Анамнез декадентствующего пессимиста
Шрифт:
Права – это всегда права гражданина. Человек прав не имеет. У судьбы не требуют прав. Абсурд начинается там, где гражданские привилегии переносят на духовную сферу. Да и вообще, я никак не могу припомнить, чтобы в какой-то – даже студенческой – компании рассуждалось бы о правах человека. Рассуждалось бы, то есть, не мимолетно, но обстоятельно и серьезно, с выкладками. В скобках: возможно, что я вращался не в тех компаниях, так бывает.
В бытии, где гармония не задана, но дана, где она положена не как идеальное, но как эйдетическое, – смерть всякого "этого" неизбежна, она требуется эстетикой наличного чина. Человек, для которого отход необходим, может отнести себя к этому необходимому только одним способом – пожелать его. Беспокоиться об упразднении смерти нет оснований. Роковая неизбежность гибели, принятая как "торжественно-героическая обречённость", как "желанная неотвратимость", превращается в любовь к року, в любовь к природной деструктивности, подавляющей и разрушающей частное. "Я хочу всё больше учиться
Лицо, хорошо готовое ко всему, интересуется вашей жизнью, хотя знает, что вы больны; стремится описать вам как симптомы, так и саму болезнь. Ибо они всего лишь различные диалекты, на которых можно говорить об одном и том же предмете, который есть любовь, сколь бы ни был суров приговор.

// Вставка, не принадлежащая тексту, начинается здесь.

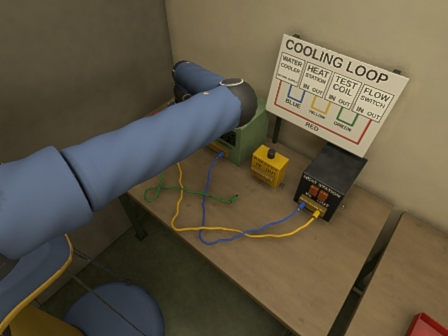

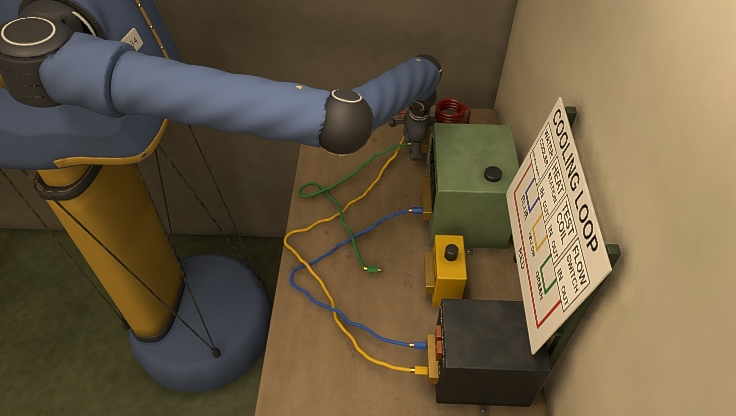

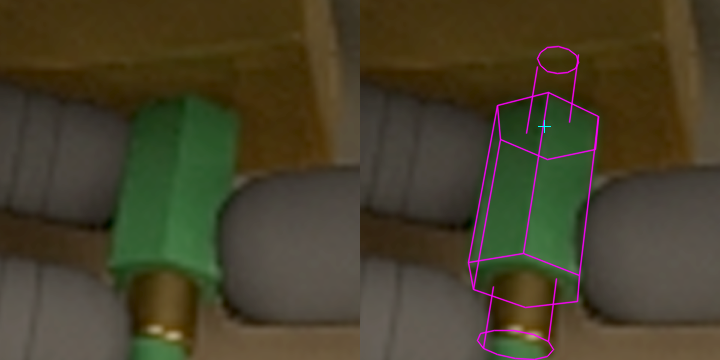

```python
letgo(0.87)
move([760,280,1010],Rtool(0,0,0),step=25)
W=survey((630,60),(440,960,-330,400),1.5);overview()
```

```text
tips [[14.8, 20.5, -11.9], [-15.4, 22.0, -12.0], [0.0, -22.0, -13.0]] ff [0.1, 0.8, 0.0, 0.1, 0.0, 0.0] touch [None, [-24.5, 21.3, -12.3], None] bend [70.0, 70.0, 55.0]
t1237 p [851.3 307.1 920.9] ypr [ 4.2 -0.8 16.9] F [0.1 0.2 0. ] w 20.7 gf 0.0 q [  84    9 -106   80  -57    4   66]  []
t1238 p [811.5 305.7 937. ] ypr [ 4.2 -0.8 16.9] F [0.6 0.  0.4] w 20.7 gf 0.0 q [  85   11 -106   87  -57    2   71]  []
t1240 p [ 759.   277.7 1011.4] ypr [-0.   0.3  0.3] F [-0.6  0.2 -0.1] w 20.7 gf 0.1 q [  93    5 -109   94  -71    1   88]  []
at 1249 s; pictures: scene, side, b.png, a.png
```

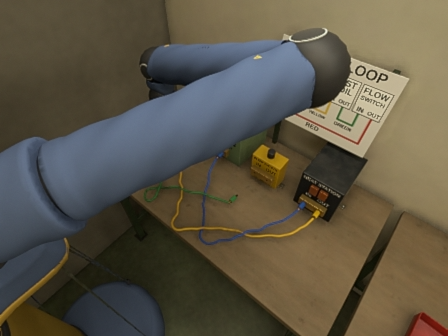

Болезням бесполезно сообщать, как они называются. У приговорённых людей стесняются спрашивать, за что их приговорили.
Наоборот: для того, кто «открыт» другому (другим) в своем самом сокровенном, кто не мыслит себя без другого, кто еще с раннего детства привык мыслить себя «вместе» с другими, бессознательно принимая таким образом бытие не как свою «личную собственность», но как нечто, дарованное людям всем вместе, кто, следовательно, действительно любит других – в истинно нравственном смысле, для того смерть перестает быть чем-то абсолютно непереносимым, поражающим его неизлечимой болезнью. Постигнув через эту любовь смысл жизни, он верно постигает и смысл смерти – и чем глубже он постигает этот смысл, тем меньше трепещет перед нею. Смерть – как высоко, чрезвычайно уплотнённое бытие. Перестаёшь стыдиться желания умереть. И перестает мучить своей бессмысленностью.

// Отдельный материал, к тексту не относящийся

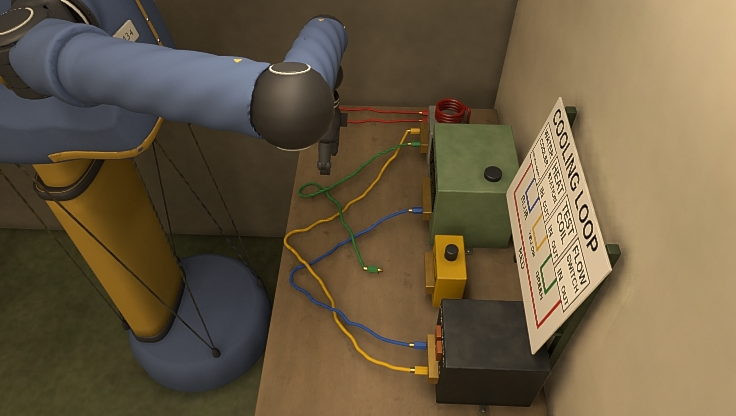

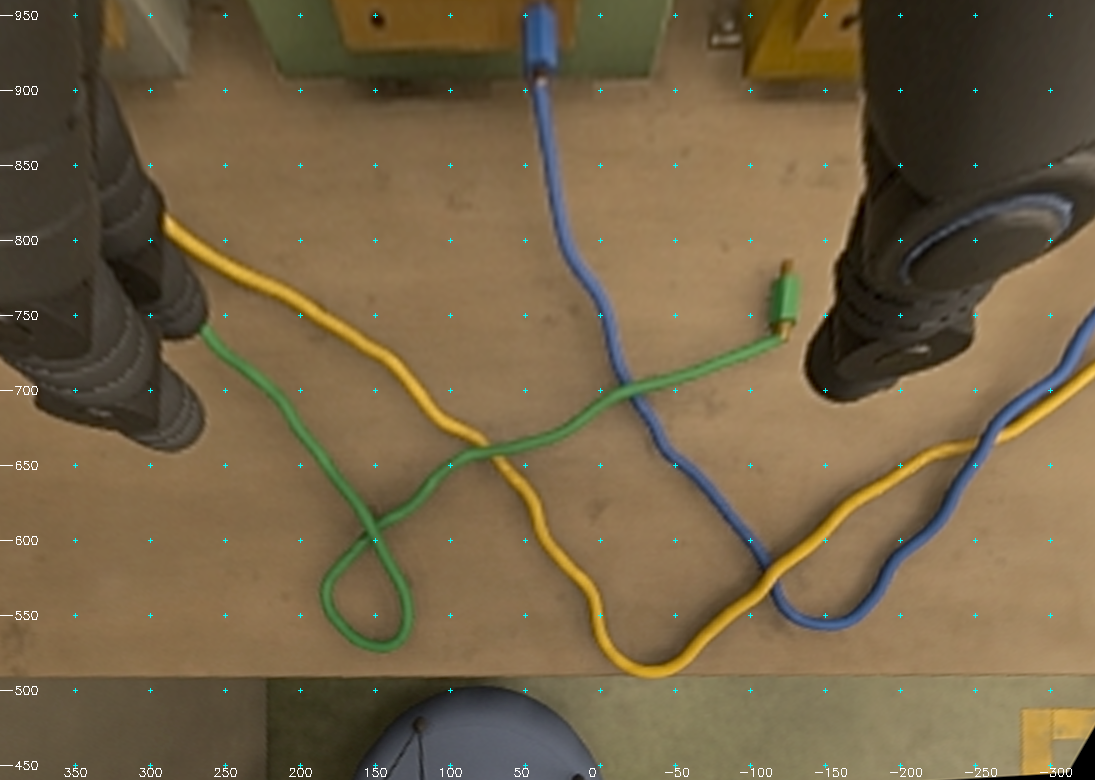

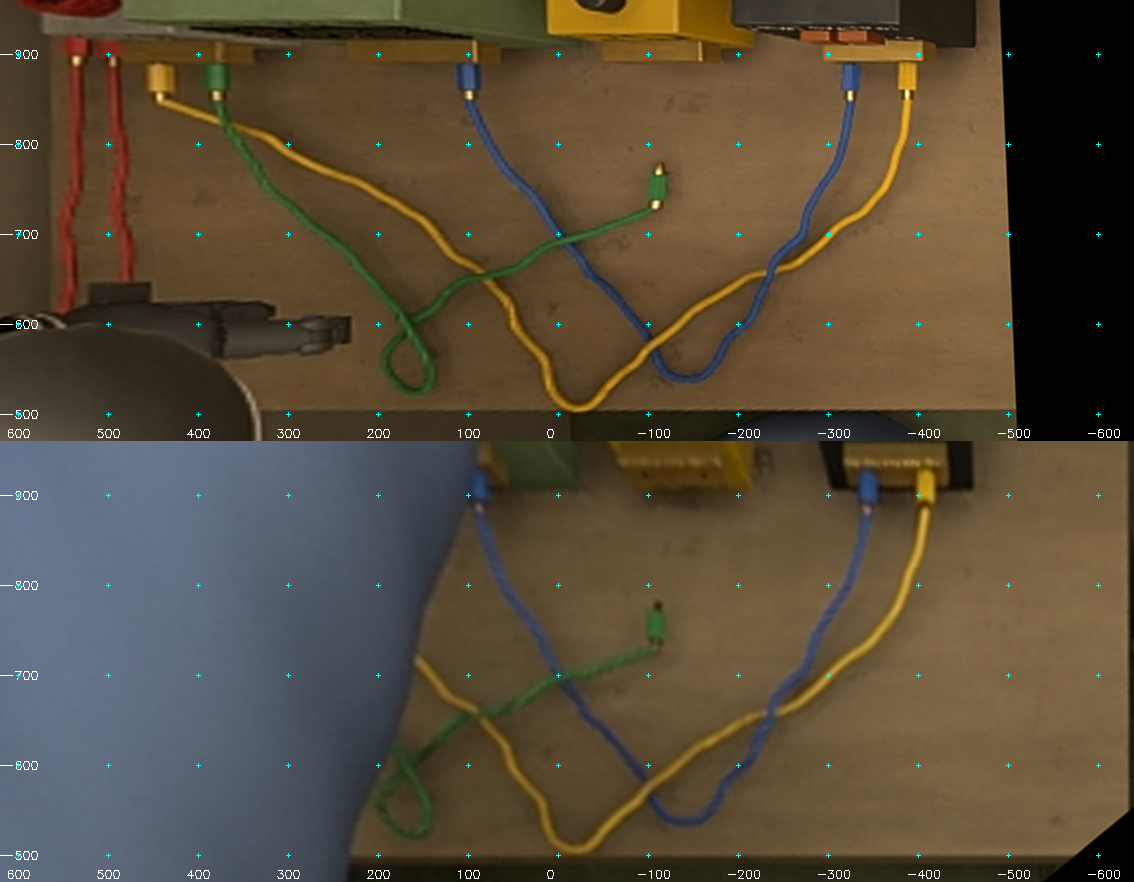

Внутренне постигнув, что жизнь есть нечто неизмеримо более широкое и глубокое, чем-то, что он пере-живает, про-живает, из-живает в качестве таковой, любящий человек всем своим существом чувствует: она не кончается с его собственной кончиной. Те, кого он любит, остаются жить, а в них – и он сам; и чем больше тех, кого он действительно любит, тем больше его – общей с ними – жизни остается и после его смерти.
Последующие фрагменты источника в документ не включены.